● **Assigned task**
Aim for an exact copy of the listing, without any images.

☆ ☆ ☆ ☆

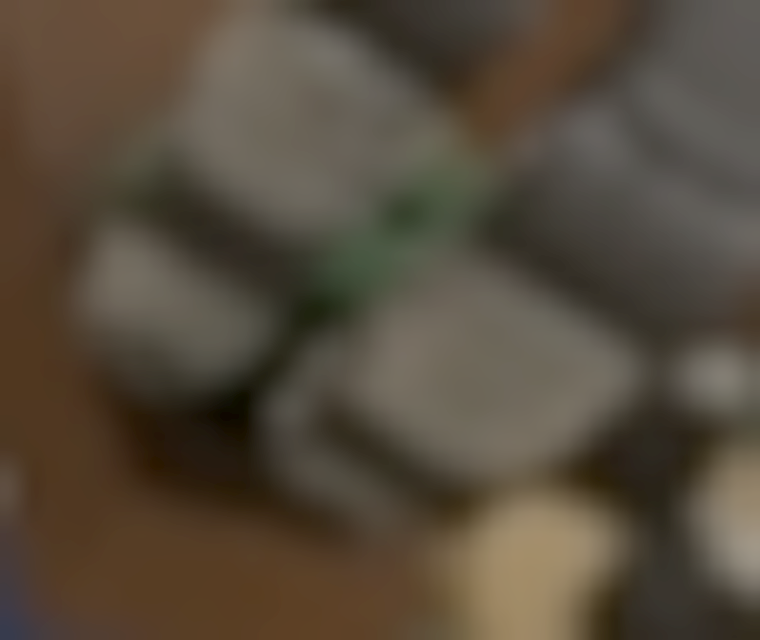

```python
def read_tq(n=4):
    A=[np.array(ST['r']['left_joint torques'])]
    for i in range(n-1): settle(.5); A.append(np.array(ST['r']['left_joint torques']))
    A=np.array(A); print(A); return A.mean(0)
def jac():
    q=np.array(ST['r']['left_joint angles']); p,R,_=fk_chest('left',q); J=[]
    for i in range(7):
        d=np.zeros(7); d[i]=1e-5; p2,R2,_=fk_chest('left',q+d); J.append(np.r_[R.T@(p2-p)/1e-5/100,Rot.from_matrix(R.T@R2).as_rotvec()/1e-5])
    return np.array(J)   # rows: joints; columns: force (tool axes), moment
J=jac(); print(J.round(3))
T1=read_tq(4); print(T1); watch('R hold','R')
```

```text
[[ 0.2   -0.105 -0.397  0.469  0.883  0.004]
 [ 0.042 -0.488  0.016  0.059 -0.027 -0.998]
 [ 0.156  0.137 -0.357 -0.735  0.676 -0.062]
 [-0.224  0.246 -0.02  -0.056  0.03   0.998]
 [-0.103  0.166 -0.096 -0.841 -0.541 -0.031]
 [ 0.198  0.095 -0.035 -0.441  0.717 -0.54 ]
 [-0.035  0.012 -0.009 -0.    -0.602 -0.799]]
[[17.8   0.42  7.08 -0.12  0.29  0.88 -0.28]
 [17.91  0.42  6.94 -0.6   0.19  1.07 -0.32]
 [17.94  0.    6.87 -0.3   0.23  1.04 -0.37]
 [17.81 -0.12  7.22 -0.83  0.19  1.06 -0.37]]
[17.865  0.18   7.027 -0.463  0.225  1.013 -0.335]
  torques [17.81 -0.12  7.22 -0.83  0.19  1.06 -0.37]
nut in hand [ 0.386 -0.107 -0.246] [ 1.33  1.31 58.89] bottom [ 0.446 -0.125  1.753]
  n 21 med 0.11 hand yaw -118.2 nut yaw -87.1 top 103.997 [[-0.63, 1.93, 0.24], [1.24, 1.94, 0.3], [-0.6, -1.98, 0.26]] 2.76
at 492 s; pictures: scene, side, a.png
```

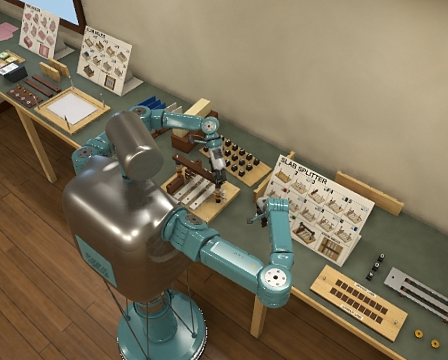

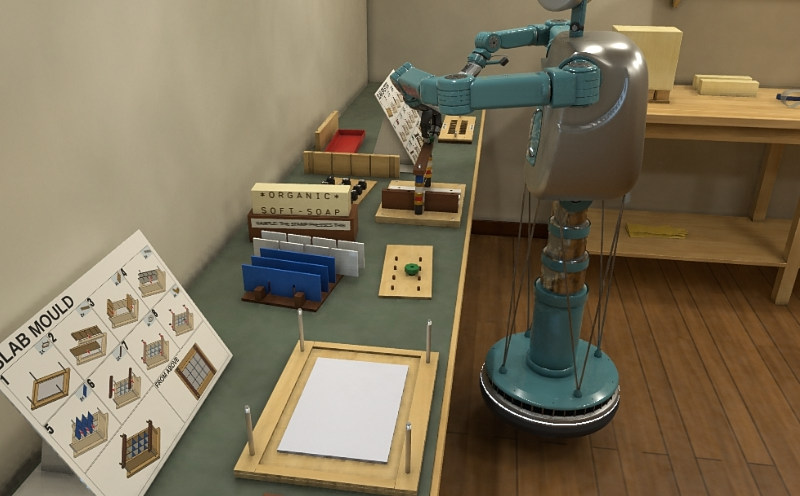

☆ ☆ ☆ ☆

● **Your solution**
```python
def read_tq(n=4):
    A=[np.array(ST['r']['left_joint torques'])]
    for i in range(n-1): settle(.5); A.append(np.array(ST['r']['left_joint torques']))
    A=np.array(A); print(A); return A.mean(0)
def jac():
    q=np.array(ST['r']['left_joint angles']); p,R,_=fk_chest('left',q); J=[]
    for i in range(7):
        d=np.zeros(7); d[i]=1e-5; p2,R2,_=fk_chest('left',q+d); J.append(np.r_[R.T@(p2-p)/1e-5/100,Rot.from_matrix(R.T@R2).as_rotvec()/1e-5])
    return np.array(J)   # rows: joints; columns: force (tool axes), moment
J=jac(); print(J.round(3))
T1=read_tq(4); print(T1); watch('R hold','R')
```

```text
[[ 0.2   -0.105 -0.397  0.469  0.883  0.004]
 [ 0.042 -0.488  0.016  0.059 -0.027 -0.998]
 [ 0.156  0.137 -0.357 -0.735  0.676 -0.062]
 [-0.224  0.246 -0.02  -0.056  0.03   0.998]
 [-0.103  0.166 -0.096 -0.841 -0.541 -0.031]
 [ 0.198  0.095 -0.035 -0.441  0.717 -0.54 ]
 [-0.035  0.012 -0.009 -0.    -0.602 -0.799]]
[[17.8   0.42  7.08 -0.12  0.29  0.88 -0.28]
 [17.91  0.42  6.94 -0.6   0.19  1.07 -0.32]
 [17.94  0.    6.87 -0.3   0.23  1.04 -0.37]
 [17.81 -0.12  7.22 -0.83  0.19  1.06 -0.37]]
[17.865  0.18   7.027 -0.463  0.225  1.013 -0.335]
  torques [17.81 -0.12  7.22 -0.83  0.19  1.06 -0.37]
nut in hand [ 0.386 -0.107 -0.246] [ 1.33  1.31 58.89] bottom [ 0.446 -0.125  1.753]
  n 21 med 0.11 hand yaw -118.2 nut yaw -87.1 top 103.997 [[-0.63, 1.93, 0.24], [1.24, 1.94, 0.3], [-0.6, -1.98, 0.26]] 2.76
at 492 s; pictures: scene, side, a.png
```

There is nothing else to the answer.